All the time that this went on in his mind, Ray was walking up Broadway, and holding fast to the novel under his arm, which the novel in his brain was eclipsing. His inner eye was fixed on the remembered face of that strange girl, or woman, whom he was fashioning into a fictitious heroine, but his outward vision roved over the women faces it encountered, and his taste made its swift selection among them, and his ambidextrous fancy wove romances around such, as he found pretty or interesting enough to give his heart to. They were mostly the silly or sordid faces that women wear when they are shopping, and they expressed such emotions as are roused by the chase of a certain shade of ribbon, or the hope of getting something rich and fashionable for less than its worth. But youth is not nice, or else its eyes are keener than those of after-life; and Ray found many beautiful and stylish girls where the middle-aged witness would have seen a long procession of average second-rate young women. He admired their New-Yorky dash; he saw their difference in look and carriage from the Midland girls; and he wondered what they would be like, if he knew them. He reflected that he did not know any one in New York; but he expected soon to be acquainted. If he got his novel taken he would very soon be known, and then his acquaintance would be sought. He saw himself launched upon a brilliant social career, and he suddenly had a difficulty presented to him which he had not foreseen a moment before; he had to choose between a brilliant marriage with a rich and well-born girl and fealty to the weird heroine of his story. The unexpected contingency suggested a new ending to his original story. The husband could die and the lovers be about to marry, when they could become aware that the rich girl was in love with the hero. They could renounce each other, and the hero could marry the rich girl; and shortly after the heroine could die. An ending like that could be made very powerful; and it would be popular, too.

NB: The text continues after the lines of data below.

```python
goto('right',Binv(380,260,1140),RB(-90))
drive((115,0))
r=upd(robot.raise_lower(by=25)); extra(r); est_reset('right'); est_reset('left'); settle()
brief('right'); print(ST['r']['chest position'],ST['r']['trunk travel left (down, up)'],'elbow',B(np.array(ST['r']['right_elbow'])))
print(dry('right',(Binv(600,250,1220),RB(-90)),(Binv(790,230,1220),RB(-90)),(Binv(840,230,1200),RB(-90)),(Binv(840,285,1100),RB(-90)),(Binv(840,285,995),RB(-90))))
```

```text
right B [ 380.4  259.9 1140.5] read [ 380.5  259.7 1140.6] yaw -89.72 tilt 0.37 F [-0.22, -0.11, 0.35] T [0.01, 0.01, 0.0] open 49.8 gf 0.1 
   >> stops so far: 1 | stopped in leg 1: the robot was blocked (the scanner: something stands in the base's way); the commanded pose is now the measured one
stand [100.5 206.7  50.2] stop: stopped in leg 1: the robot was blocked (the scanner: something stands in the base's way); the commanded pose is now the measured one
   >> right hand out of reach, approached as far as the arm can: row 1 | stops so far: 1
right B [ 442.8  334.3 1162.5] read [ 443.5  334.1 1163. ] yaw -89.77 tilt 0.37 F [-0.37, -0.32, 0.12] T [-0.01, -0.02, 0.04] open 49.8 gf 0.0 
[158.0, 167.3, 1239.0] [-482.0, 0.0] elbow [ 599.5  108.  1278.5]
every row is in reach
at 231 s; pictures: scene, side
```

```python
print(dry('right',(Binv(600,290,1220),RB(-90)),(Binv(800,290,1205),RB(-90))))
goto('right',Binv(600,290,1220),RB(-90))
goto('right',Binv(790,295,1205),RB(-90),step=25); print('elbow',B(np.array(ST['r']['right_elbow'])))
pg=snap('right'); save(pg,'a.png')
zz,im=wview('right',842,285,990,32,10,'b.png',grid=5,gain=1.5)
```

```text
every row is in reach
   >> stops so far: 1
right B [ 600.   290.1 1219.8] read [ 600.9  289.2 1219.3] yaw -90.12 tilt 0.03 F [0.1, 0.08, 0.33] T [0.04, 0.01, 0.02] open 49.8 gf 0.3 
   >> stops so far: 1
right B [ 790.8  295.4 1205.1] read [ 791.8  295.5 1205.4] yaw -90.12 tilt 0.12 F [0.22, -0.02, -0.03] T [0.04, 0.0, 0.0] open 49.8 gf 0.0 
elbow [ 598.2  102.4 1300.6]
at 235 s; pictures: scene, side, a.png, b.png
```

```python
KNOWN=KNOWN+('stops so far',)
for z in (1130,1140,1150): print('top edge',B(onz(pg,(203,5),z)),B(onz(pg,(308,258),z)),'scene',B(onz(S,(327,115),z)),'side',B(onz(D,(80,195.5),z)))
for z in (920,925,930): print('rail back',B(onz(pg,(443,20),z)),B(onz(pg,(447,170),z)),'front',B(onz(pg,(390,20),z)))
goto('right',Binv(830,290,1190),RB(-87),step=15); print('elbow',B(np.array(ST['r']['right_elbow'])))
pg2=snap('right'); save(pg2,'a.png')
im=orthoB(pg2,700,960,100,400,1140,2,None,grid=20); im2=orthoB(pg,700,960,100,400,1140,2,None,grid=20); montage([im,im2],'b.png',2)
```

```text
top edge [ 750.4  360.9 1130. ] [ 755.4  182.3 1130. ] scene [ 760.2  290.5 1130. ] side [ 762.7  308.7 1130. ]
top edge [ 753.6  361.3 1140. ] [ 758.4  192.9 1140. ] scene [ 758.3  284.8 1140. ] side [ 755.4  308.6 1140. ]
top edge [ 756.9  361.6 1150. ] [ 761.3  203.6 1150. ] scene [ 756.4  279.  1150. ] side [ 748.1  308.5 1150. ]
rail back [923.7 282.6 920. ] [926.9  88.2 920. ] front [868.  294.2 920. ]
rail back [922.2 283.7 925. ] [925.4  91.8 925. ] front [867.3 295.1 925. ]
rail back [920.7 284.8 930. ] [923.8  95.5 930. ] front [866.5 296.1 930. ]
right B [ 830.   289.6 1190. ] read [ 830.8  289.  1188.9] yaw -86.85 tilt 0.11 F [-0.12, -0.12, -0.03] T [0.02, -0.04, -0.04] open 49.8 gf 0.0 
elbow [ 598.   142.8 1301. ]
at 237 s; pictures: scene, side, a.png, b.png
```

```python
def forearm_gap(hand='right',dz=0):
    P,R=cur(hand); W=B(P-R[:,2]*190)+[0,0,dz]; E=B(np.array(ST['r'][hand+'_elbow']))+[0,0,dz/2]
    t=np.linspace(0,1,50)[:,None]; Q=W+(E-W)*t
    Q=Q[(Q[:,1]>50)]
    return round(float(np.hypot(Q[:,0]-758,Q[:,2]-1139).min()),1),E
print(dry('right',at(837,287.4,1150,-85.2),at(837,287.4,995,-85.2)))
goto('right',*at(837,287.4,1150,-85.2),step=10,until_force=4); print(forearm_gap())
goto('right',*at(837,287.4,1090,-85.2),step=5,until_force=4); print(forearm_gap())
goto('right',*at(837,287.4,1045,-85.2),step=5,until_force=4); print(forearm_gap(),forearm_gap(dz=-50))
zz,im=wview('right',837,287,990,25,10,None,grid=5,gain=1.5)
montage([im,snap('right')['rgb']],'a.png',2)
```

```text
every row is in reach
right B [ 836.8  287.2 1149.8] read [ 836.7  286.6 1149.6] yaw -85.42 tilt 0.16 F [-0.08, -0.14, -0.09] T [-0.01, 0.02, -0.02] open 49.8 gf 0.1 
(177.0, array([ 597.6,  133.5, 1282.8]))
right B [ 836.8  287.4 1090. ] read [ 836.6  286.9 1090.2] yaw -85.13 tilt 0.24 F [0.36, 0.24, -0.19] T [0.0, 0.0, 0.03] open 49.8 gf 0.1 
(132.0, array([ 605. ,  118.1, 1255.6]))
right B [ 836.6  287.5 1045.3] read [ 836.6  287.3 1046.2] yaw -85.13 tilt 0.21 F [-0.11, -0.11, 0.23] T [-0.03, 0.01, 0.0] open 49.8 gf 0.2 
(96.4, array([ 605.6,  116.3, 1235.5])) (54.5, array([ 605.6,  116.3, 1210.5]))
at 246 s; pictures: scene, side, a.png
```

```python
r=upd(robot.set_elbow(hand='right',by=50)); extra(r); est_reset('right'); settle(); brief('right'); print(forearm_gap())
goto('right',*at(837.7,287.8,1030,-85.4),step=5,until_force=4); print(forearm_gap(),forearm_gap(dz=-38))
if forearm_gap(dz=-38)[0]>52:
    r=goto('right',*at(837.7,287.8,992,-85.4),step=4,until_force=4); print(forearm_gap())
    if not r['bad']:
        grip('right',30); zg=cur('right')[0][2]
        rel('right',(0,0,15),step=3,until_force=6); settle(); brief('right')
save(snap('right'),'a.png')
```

Ray found himself in a jam of people who had begun suddenly to gather at the corner he was approaching. They were looking across at something on the other corner, and Ray looked too. Trunks and travelling-bags had overflowed from a store in the basement there, and piled themselves on the sidewalk and up the house wall; and against the background they formed stood two figures. One was a decent-looking young man in a Derby hat, and wearing spectacles, which gave him a sort of scholarly air; he remained passive in the grip of another, probably the shopman, who was quite colorless with excitement, and who clung fast to the shoulder of the first, as if his prisoner were making violent efforts to escape. A tall young policeman parted the crowd, and listened a moment to the complaint the shopman made, with many gestures toward his wares. Then he turned to the passive captive, and Ray heard the click of the handcuffs as they snapped on the wrists of this scholarly-looking man; and the policeman took him by the arm and led him away.

The intrusion of such a brutal fact of life into the tragic atmosphere of his revery made the young poet a little sick, but the young journalist avidly seized upon it. The poet would not have dreamed of using such an incident, but the journalist saw how well it would work into the scheme of that first letter he was writing home to the Echo, where he treated of the surface contrasts of life in New York as they present themselves to the stranger. A glad astonishment at the profusion of the material for his letters possessed him; at this rate he should have no trouble in writing them; he could make them an indispensable feature; they would be quoted and copied, and he could get a rise out of Hanks Brothers on the price.

He crossed to the next corner, where the shopman was the centre of a lessening number of spectators, and found him willing to prolong the interest he had created in the public mind. He said the thief had priced a number of bags in the place below, and on coming up had made a grab at one and tried to get off with it; but he was onto him like lightning. He showed Ray which bag it was, and turned it round and upside down as if with a fresh sense of its moral value. He said he should have to take that bag into court, and he set it aside so that he should not forget it.

“I suppose,” said a tall, elderly gentleman, who seemed to have been listening to Ray’s dialogue with the shopman, “you wouldn’t be willing to sell me that bag?” He spoke slowly with a thick, mellow voice, deep in his throat.

“Money wouldn’t buy that bag; no sir,” said the shopman; but he seemed uneasy.

“You know,” urged the soft-voiced stranger, “you could show some other bag in court that was just like it.”

“I couldn’t swear to no other bag,” said the shopman, daunted, and visibly relenting.

“That is true,” said the stranger. “But you could swear that it was exactly like this. Still, I dare say you’re quite right, and it’s better to produce the corpus delicti, if possible.”

He glanced at Ray with a whimsical demand for sympathy; Ray smiled, and they walked off together, leaving the shopman in dubious study of his eventful bag. He was opening it, and scrutinizing the inside.